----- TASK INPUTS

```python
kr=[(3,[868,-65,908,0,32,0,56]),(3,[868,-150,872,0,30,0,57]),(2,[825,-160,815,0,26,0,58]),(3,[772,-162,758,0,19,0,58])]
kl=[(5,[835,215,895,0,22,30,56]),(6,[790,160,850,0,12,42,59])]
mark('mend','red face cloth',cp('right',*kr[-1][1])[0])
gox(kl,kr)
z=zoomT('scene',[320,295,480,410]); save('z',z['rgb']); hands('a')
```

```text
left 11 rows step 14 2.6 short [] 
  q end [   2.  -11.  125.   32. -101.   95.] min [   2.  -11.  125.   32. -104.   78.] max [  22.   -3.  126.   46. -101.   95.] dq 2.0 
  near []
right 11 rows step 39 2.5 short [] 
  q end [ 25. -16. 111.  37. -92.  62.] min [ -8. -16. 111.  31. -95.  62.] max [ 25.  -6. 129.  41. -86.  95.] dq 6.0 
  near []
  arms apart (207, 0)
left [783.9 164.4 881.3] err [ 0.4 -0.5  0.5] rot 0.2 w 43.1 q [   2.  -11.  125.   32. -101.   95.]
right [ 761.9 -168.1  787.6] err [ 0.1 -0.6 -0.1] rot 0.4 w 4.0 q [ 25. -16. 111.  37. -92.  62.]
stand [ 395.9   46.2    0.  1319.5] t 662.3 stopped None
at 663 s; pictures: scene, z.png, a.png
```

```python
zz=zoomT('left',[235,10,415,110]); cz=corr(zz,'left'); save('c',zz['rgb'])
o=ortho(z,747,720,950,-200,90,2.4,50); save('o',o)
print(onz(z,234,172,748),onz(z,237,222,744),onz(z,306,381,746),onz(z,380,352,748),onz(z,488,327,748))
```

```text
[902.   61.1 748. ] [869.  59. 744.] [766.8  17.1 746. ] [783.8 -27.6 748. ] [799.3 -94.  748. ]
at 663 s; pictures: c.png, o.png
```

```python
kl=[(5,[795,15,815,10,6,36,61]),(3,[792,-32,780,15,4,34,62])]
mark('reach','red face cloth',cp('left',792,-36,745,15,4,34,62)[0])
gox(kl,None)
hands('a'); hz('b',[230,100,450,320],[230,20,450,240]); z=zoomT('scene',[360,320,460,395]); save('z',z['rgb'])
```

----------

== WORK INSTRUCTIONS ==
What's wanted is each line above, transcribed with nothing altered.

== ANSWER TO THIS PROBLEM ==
```python
kr=[(3,[868,-65,908,0,32,0,56]),(3,[868,-150,872,0,30,0,57]),(2,[825,-160,815,0,26,0,58]),(3,[772,-162,758,0,19,0,58])]
kl=[(5,[835,215,895,0,22,30,56]),(6,[790,160,850,0,12,42,59])]
mark('mend','red face cloth',cp('right',*kr[-1][1])[0])
gox(kl,kr)
z=zoomT('scene',[320,295,480,410]); save('z',z['rgb']); hands('a')
```

```text
left 11 rows step 14 2.6 short [] 
  q end [   2.  -11.  125.   32. -101.   95.] min [   2.  -11.  125.   32. -104.   78.] max [  22.   -3.  126.   46. -101.   95.] dq 2.0 
  near []
right 11 rows step 39 2.5 short [] 
  q end [ 25. -16. 111.  37. -92.  62.] min [ -8. -16. 111.  31. -95.  62.] max [ 25.  -6. 129.  41. -86.  95.] dq 6.0 
  near []
  arms apart (207, 0)
left [783.9 164.4 881.3] err [ 0.4 -0.5  0.5] rot 0.2 w 43.1 q [   2.  -11.  125.   32. -101.   95.]
right [ 761.9 -168.1  787.6] err [ 0.1 -0.6 -0.1] rot 0.4 w 4.0 q [ 25. -16. 111.  37. -92.  62.]
stand [ 395.9   46.2    0.  1319.5] t 662.3 stopped None
at 663 s; pictures: scene, z.png, a.png
```

```python
zz=zoomT('left',[235,10,415,110]); cz=corr(zz,'left'); save('c',zz['rgb'])
o=ortho(z,747,720,950,-200,90,2.4,50); save('o',o)
print(onz(z,234,172,748),onz(z,237,222,744),onz(z,306,381,746),onz(z,380,352,748),onz(z,488,327,748))
```

```text
[902.   61.1 748. ] [869.  59. 744.] [766.8  17.1 746. ] [783.8 -27.6 748. ] [799.3 -94.  748. ]
at 663 s; pictures: c.png, o.png
```

```python
kl=[(5,[795,15,815,10,6,36,61]),(3,[792,-32,780,15,4,34,62])]
mark('reach','red face cloth',cp('left',792,-36,745,15,4,34,62)[0])
gox(kl,None)
hands('a'); hz('b',[230,100,450,320],[230,20,450,240]); z=zoomT('scene',[360,320,460,395]); save('z',z['rgb'])
```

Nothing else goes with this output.